I have some health issues; is that a problem?
All health insurance is medically underwritten and the application will ask you to provide your health history. Insurance companies can decline an individual application due to health history. It is the practice of insurance companies to verify all health history on the first claim (send letters to your physicians, providers) so it is important to be thorough on your application. I have seen insurance companies refund all premiums paid after many months in an insurance plan at the first claim due to inadequate disclosure of preexisting conditions in the application. After two years in the insurance plan the law protects insured’s against termination accept for premeditated fraud.
Will my premiums increase?
Yes. Premiums are originally determined in accordance with your age, general health, and zip code. The rates will go up with your age; the rates adjust periodically due to medical inflation; the rates can adjust due to mandated State and Federal regulatory changes. Generally, you can expect an annual increase. If you are in good health, it is a good idea to shop your medical insurance plan every 3-5 years to see if you can lower your cost.
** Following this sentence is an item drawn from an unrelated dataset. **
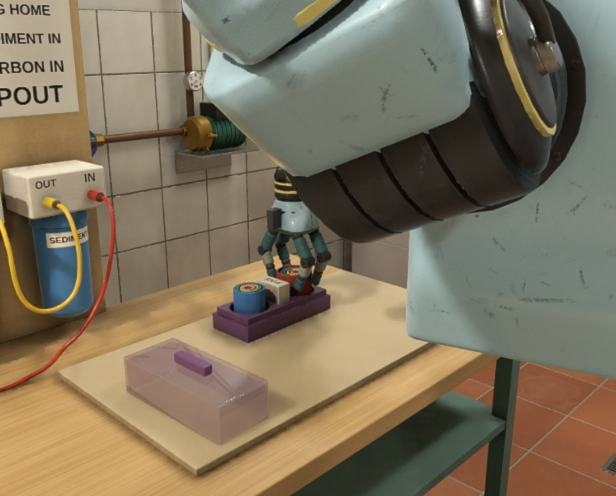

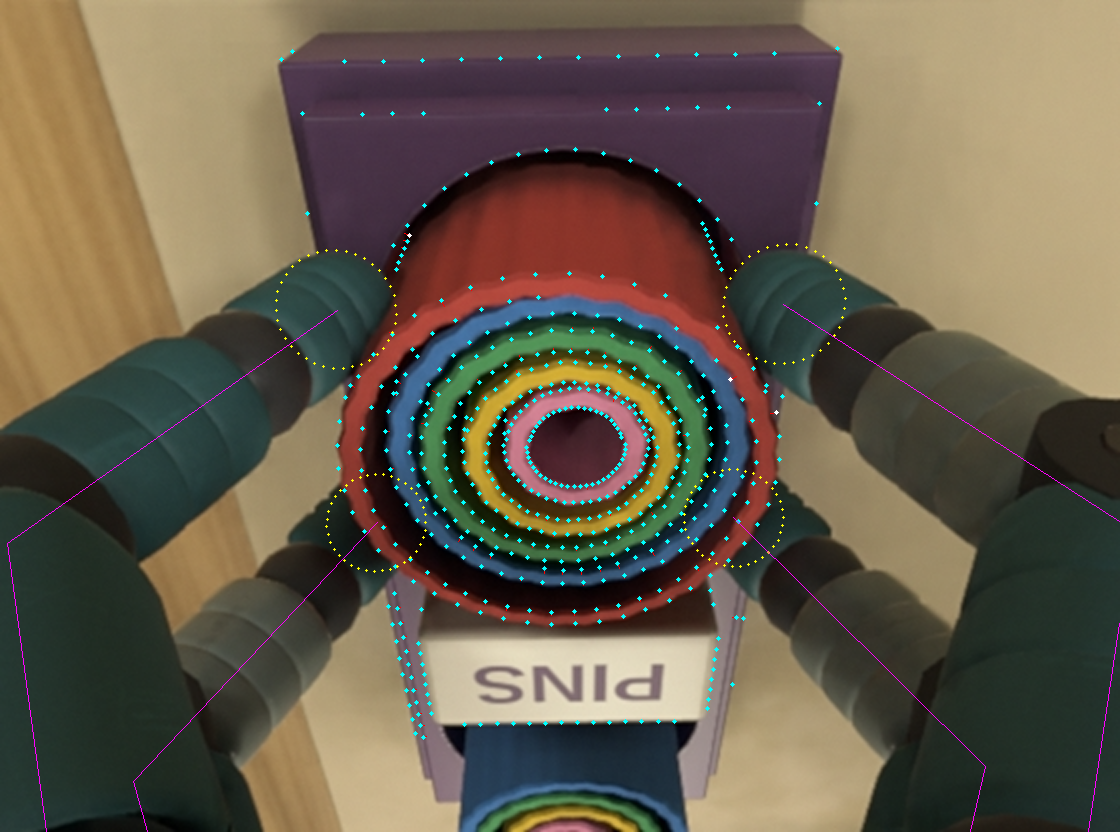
Do health insurance plans have preexisting conditions clauses?
Yes, all I know of. Generally, they are written as follows: “…any health condition you have had treated or have been aware of in the last 6 months will not be claimable during the next 12 months”. Many plans allow a no preexisting claim clause change from one plan to another as long as there is no more than a 60 day gap in coverage. Not all do, however. Check these issues carefully.
Does individual health insurance cover maternity?
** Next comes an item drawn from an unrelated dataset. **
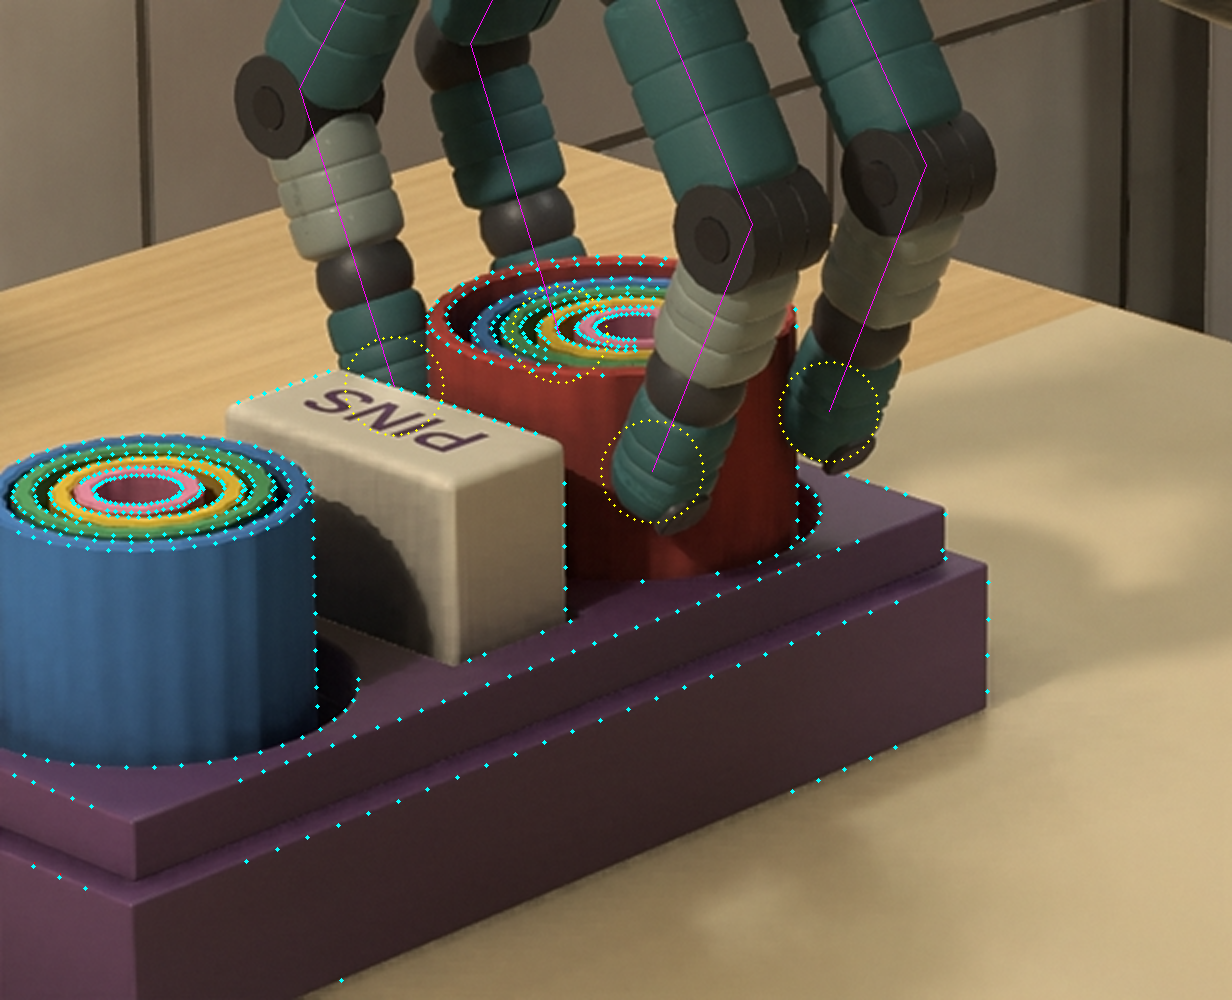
Very few individual health insurance plans cover maternity and those that do have a very restricted benefit for the first few years, usually increased by year. Their premiums are considerably higher, if you add the maternity rider, and generally, it doesn’t make financial sense to purchase the coverage. The State regulations require that all individual insurance plans cover emergency/life threatening medical procedures related to pregnancies so C-sections are covered for the medical expenses for the mother even without the maternity rider. Prenatal and well baby care medical expenses are not covered under these emergency/life threatening regulations. Also, new borns, regardless of their health, are protected and insured as long as they are added to the policy within 30 days of birth.
Are all individual health insurance plans the same?
No! You have to be very careful in choosing an insurance plan. Generally, if an insurance plan is called a “Major” medical insurance plan its benefits will be comprehensive. However, there are many individual health insurance plans available that have limited benefits and will only cover up to limited amounts (hospital per day amounts, surgery schedules, max benefits per year or per policy, etc.). Additionally, the limited insurance plans may not cover some things you wouldn’t even think about when you are healthy. It is very important to get the help of a trained, experienced, trusted agent.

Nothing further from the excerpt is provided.